Los Tribunales de Conciencia sirven para crear y profundizar en sociedad la conciencia social y crítica acerca de realidades profundamente injustas y de luchas sociales más que justificadas. En Guatemala, aún recordamos el impacto del juicio por los delitos de esclavitud y violencia sexual en el caso de Sepur Zarco. El Tribunal dio la oportunidad de escuchar las voces de mujeres campesinas que habían sido silenciadas, reprimidas e ignoradas y de convertir en condena y repudio social una realidad inimaginable e innombrable que a todos nos avergüenza, ya fuera por por omisión, por desconocimiento, por inacción o por conformidad.
Un Tribunal de Conciencia de ámbito Internacional que examinara el comportamiento del sistema público de salud en varios países, sería capaz de estimar daños y reconstruir escenarios ¿Cuánto más se hubiera resuelto de la pandemia sino hubiera habido recortes previos? ¿Cuántas personas fallecidas se hubieran salvado? ¿Cuántas más pruebas se hubieran realizado si se contara con los insumos y las capacidades necesarias? ¿Cuántos médicos y enfermeras se debieron haber contratado para atender adecuadamente y estar bien protegidos?…

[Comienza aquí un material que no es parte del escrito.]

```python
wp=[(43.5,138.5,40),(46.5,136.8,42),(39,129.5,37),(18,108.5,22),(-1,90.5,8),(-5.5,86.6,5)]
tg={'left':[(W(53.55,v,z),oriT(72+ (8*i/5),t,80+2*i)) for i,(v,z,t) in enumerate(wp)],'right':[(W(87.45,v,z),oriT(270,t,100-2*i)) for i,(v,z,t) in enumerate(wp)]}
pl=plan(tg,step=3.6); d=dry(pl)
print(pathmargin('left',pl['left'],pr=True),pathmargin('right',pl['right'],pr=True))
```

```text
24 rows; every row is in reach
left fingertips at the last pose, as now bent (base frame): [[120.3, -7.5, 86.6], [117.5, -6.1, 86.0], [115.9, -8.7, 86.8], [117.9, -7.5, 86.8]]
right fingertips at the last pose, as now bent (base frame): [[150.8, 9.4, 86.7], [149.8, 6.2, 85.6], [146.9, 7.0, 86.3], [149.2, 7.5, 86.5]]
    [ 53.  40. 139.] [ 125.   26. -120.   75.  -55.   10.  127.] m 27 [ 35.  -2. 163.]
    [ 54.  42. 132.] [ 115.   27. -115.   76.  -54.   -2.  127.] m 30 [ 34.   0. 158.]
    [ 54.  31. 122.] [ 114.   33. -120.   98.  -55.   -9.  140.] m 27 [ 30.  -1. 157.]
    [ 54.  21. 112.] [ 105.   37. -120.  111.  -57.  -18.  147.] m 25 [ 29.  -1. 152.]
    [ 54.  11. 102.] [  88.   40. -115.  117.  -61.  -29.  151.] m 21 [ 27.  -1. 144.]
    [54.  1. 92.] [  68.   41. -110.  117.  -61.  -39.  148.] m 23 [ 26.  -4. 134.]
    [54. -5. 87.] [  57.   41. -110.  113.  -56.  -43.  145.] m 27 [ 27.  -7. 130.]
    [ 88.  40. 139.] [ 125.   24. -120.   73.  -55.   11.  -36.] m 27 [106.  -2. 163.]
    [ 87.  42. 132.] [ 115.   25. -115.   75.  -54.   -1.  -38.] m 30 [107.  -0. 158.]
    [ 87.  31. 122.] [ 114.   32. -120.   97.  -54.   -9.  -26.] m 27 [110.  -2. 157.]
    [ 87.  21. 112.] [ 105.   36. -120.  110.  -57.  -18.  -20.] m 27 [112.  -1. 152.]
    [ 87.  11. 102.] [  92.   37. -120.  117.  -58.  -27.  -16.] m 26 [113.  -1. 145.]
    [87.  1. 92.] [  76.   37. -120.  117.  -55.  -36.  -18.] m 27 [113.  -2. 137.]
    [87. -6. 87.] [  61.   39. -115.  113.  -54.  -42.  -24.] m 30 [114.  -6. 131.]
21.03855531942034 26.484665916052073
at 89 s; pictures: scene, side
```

La crisis de la pandemia ha desnudado realidades sistémicas en todos los países y sus consecuencias desiguales explotadas en los Tratados Comerciales Multilaterales, como el Tratado de Libre Comercio en América Central, incluyendo las versiones posteriores ajustadas del Plan Puebla Panamá y del Triángulo Norte o Trifinio. Algunos análisis y reflexiones de expertos (Chomsky, Naomi Klein) nos indican que las pandemias resultan útiles para fortalecer objetivos geoestratégicos que escapan al control ciudadano, apremiando la necesidad de nuevas indagaciones que den respuestas. Por ejemplo ¿qué ignoramos del TLC relacionado al poder corporativo de las multinacionales farmacéuticas y al control de la pandemia del COVID 19? ¿Por qué la vacuna se ha convertido en trofeo de competencia mercantil entre países?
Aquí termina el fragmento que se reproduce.